Miami Dade College Gifts Donald Trump Land For His Library – And A Hotel

Miami Dade College is giving away a $67 million piece of prime downtown Miami real estate — to Donald Trump.

That’s right: the parking lot next to the Freedom Tower, right across from the Kaseya Center and steps from PortMiami, is being handed over for Trump’s future presidential library — and potentially a hotel.

This land wasn’t just any empty lot. It was bought by MDC in 2004 after much sacrifice, intended to support a growing student population and expand the Wolfson Campus. Former MDC president Eduardo Padrón once called the property “critical” to the college’s future. Now it’s gone — in a blink.

Last month, in a barely-noticed meeting with a vague agenda referencing “potential real estate transactions,” MDC’s Board of Trustees voted to transfer the land to the state. There was no mention of the $67 million value. No mention of Trump. No real public discussion.

The same day, Gov. Ron DeSantis announced that his Cabinet would vote to gift the parcel to the Donald J. Trump Presidential Library Foundation. His appointees, including Attorney General James Uthmeier and CFO Blaise Ingoglia, celebrated online. Ingoglia even called it one of his “first votes.” Cute. Uthmeier went so far as to post a video claiming no better location could tell Trump’s story than next to the Freedom Tower — often called “Miami’s Ellis Island of the South.”

The irony? The Freedom Tower once welcomed Cuban refugees fleeing Castro. Trump, by contrast, is promising mass deportations and suspended asylum his first week in office. Many Cuban and Venezuelan immigrants in Miami are now in deportation proceedings thanks to his policies.

The location is undeniably prime: 2.6 acres, across from Bayside and the $6 billion Miami Worldcenter, at the heart of downtown. It’s the same area where MDC invested $25 million to restore the Freedom Tower. Years ago, the school even considered developing the lot into a conference center or a building for the New World School of the Arts. Developers showed interest. It could have brought in major revenue. Instead, the land was just… given away. No bidding. No public engagement. No transparency.

Padrón, who led MDC for nearly 25 years, was stunned.

“It’s frankly unimaginable,” he told WLRN. “There was a lot of sacrifice to gain that piece of land for the college.”

Translation: it was meant for students, not a Trump vanity project.

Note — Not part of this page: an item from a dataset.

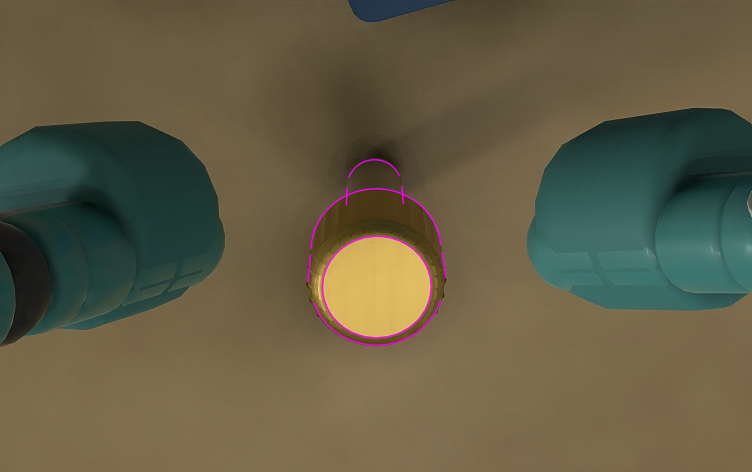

Trump has been shopping around for a library location — FAU, FIU, and MDC were all considered. Miami appears to have “won” — although some insiders say this might just be a satellite site. And this could be the first presidential library with a hotel attached. Think about it: A Trump Library-Hotel, where visitors can tour exhibits of “alternative facts” and then book a luxury suite.

Enrollment at Wolfson Campus has grown from 19,500 in 2003 to more than 27,000 today. Across the system, MDC now serves nearly 59,000 students. It’s one of the largest community colleges in the U.S., and it needs more space — not less. But according to MDC Board Vice Chair Roberto Alonso (a DeSantis appointee), the college didn’t really need the lot anymore. He called the library an “economic engine” that would “take Miami to the next level.” The next level of what? Political cronyism? Hypocrisy?

Alonso insists this isn’t about politics — it’s “about the office of the presidency.” But it’s hard to ignore the politics when the whole process was rushed and hidden from public view. Trump’s Foundation — reportedly holding $53 million in pledges, boosted by legal settlement funds from his defamation suits against media companies — has five years to break ground.

Current MDC President Madeline Pumariega called the decision “historic.” And it is — but not in a good way. This is a historic giveaway of tens of millions in public land, intended for students, sacrificed for a presidential vanity project.

The Freedom Tower will still stand as a symbol of liberty. But now, it may sit beside a monument to political favoritism, opportunism, and a college’s abandonment of its own mission.